75 Me. 472 | Me. | 1883
The question is this: If one has committed a tort for which the person injured is entitled to recover damages in an action at law, can the wrong-doer defeat such recovery by conveying all his attachable property to his wife, without consideration, he, in making the conveyance, and she, in accepting it, intending thereby to defeat such a recovery ? Certainly not. The statute, 13 Eliz. c. 5, often declared to be a part of the common law of this state, protects not only creditors against such fraudulent conveyances, but all others who have just and
It is undoubtedly true that a wife may hold property conveyed to her by her husband, as against his subsequent creditors, although the conveyance is without consideration, and therefore void as against his prior creditors. But that is not the question in this case. The question in this case is not whether a wife may hold property conveyed to her by her husband without consideration, as against his subsequent creditors, nor as against his prior creditors, nor as against one subsequently injured by the husband’s tort, but whether she can hold it against one who had been previously injured by her husband’s tort, when the conveyance is made, not only without consideration, but with the express intention on the part of both the husband and the wife thereby to defeat a recovery for such tort. Of course she can not. Such a result would be in the very teeth of the statute. And we apprehend that no case, English or American, can be found which will support such a result'. Our statute in relation to married women does not. That relates only to voluntary conveyances from the husband to the wife; such as, being made without consideration, are constructively fraudulent; and not to such as are actually fraudulent, being made with an express intention to hinder and delay creditors or others. And it does not apply to torts at all. E. S., c. 60, § 1. With respect to them the law remains the same as it was before the statute was enacted. A mere voluntary conveyance from the husband to the wife — that is, one against which nothing can be said, except‘that it was made without consideration — may be valid as against one who is injured by a subsequent tort of the husband. We think it is.

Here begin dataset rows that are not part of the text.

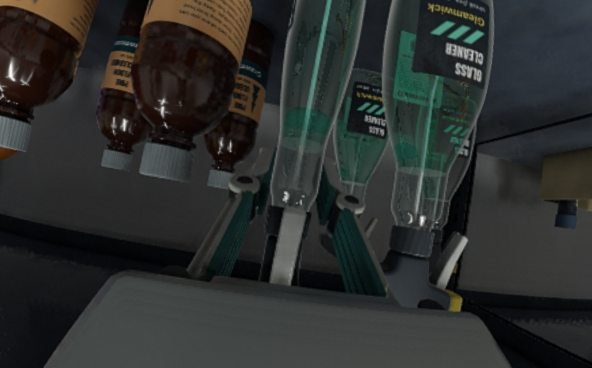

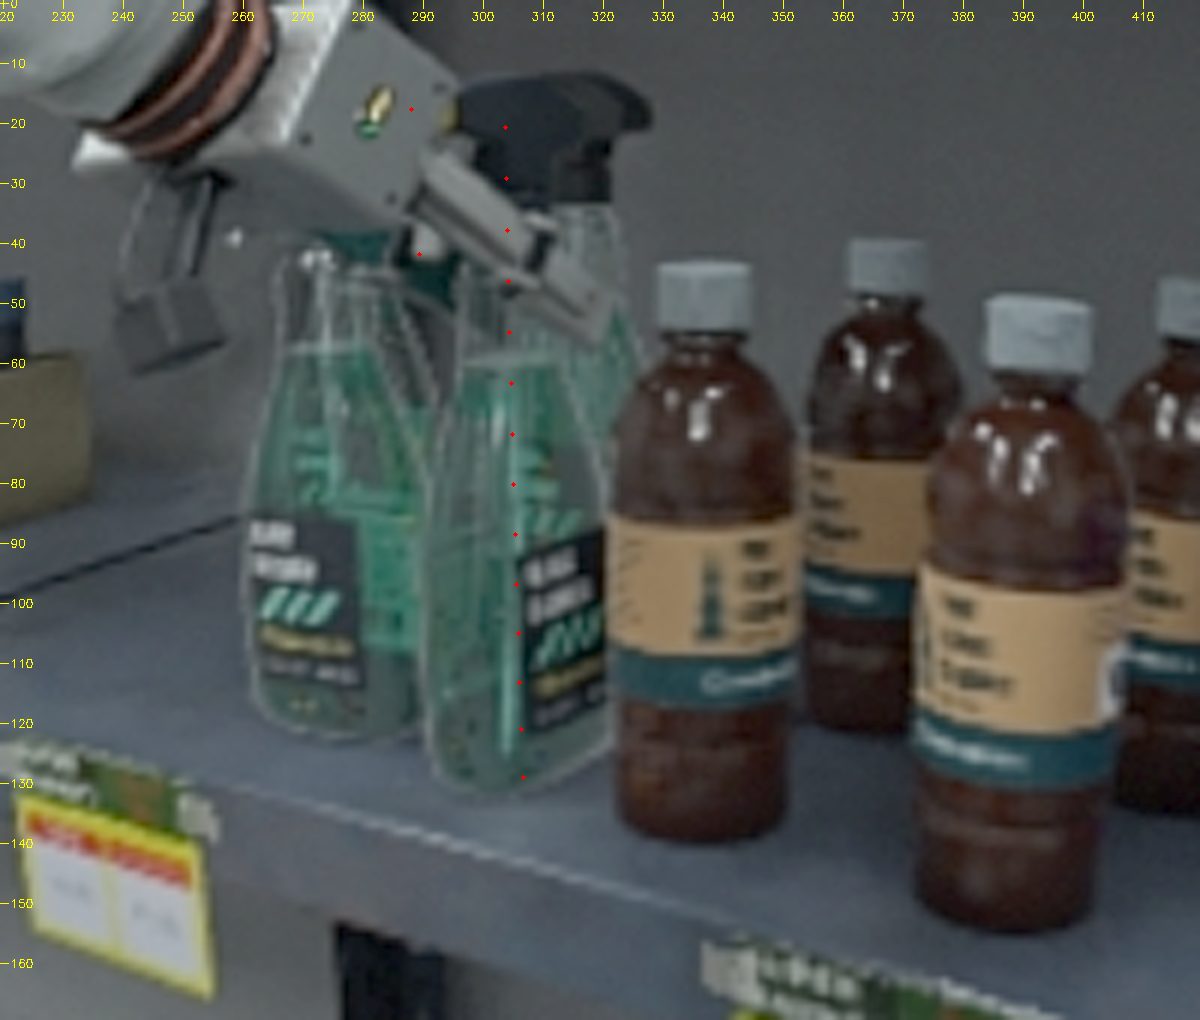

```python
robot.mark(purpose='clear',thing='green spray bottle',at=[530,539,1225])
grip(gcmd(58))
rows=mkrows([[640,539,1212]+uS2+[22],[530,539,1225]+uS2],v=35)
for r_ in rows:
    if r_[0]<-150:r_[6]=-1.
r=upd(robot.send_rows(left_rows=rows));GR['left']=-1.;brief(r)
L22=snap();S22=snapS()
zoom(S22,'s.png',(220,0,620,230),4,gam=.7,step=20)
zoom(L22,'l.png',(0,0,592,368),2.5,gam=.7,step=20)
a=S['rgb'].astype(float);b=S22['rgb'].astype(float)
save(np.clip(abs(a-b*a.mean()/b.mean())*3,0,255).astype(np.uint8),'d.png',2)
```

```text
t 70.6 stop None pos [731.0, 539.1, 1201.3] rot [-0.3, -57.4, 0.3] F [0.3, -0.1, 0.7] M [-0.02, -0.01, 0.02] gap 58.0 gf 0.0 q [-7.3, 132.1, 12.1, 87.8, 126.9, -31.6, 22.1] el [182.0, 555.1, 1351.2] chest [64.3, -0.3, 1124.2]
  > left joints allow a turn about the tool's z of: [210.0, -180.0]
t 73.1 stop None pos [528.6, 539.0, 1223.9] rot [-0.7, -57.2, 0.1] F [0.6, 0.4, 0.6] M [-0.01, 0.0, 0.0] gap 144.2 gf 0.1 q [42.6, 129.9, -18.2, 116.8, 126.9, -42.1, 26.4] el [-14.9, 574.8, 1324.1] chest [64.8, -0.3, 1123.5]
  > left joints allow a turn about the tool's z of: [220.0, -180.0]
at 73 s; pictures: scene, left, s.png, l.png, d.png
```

In this case, the parties have agreed that if the cause of action set forth in the writ in a former suit against the defendant’s husband, and the judgment thereon, are such as entitle the plaintiff therein to contest the conveyance from the husband to his wife, (the husband being the defendant in the former suit, and the wife the defendant in this suit), upon the ground that the conveyance was made to hinder and delay creditors, or " others ” having claims against the husband, judgment shall be rendered for the plaintiff. In other words, the defendant does not controvert the fact that the conveyance was fraudulent — fraudulent in fact as distinguished from fraudulent in law. But she contends that the plaintiff’s cause of action, although existing at the time of the conveyance, still, being for a tort, did not constitute him a creditor, and that he can not contest the conveyance. The fallacy of this position consists in the assumption that none but creditors can contest such a conveyance. This assumption, as we have already shown, is not well founded. One having a cause of action arising out of a tort may contest a conveyance actually fraudulent to the same extent as one having a cause of action arising out of a contract. It is only a conveyance which, being without consideration, is constructively fraudulent, that the married woman’s act protects. She can no more be the receptacle of a conveyance which, in addition to being without consideration, is also actually fraudulent, than any other person. To hold otherwise would open a door through which all tort-feasors as well as creditors could at once escape from the consequences of their wrong-doings. The legislature never intended such a result; nor is there anything in the married woman’s act which will justify it.
Judgment for plaintiff.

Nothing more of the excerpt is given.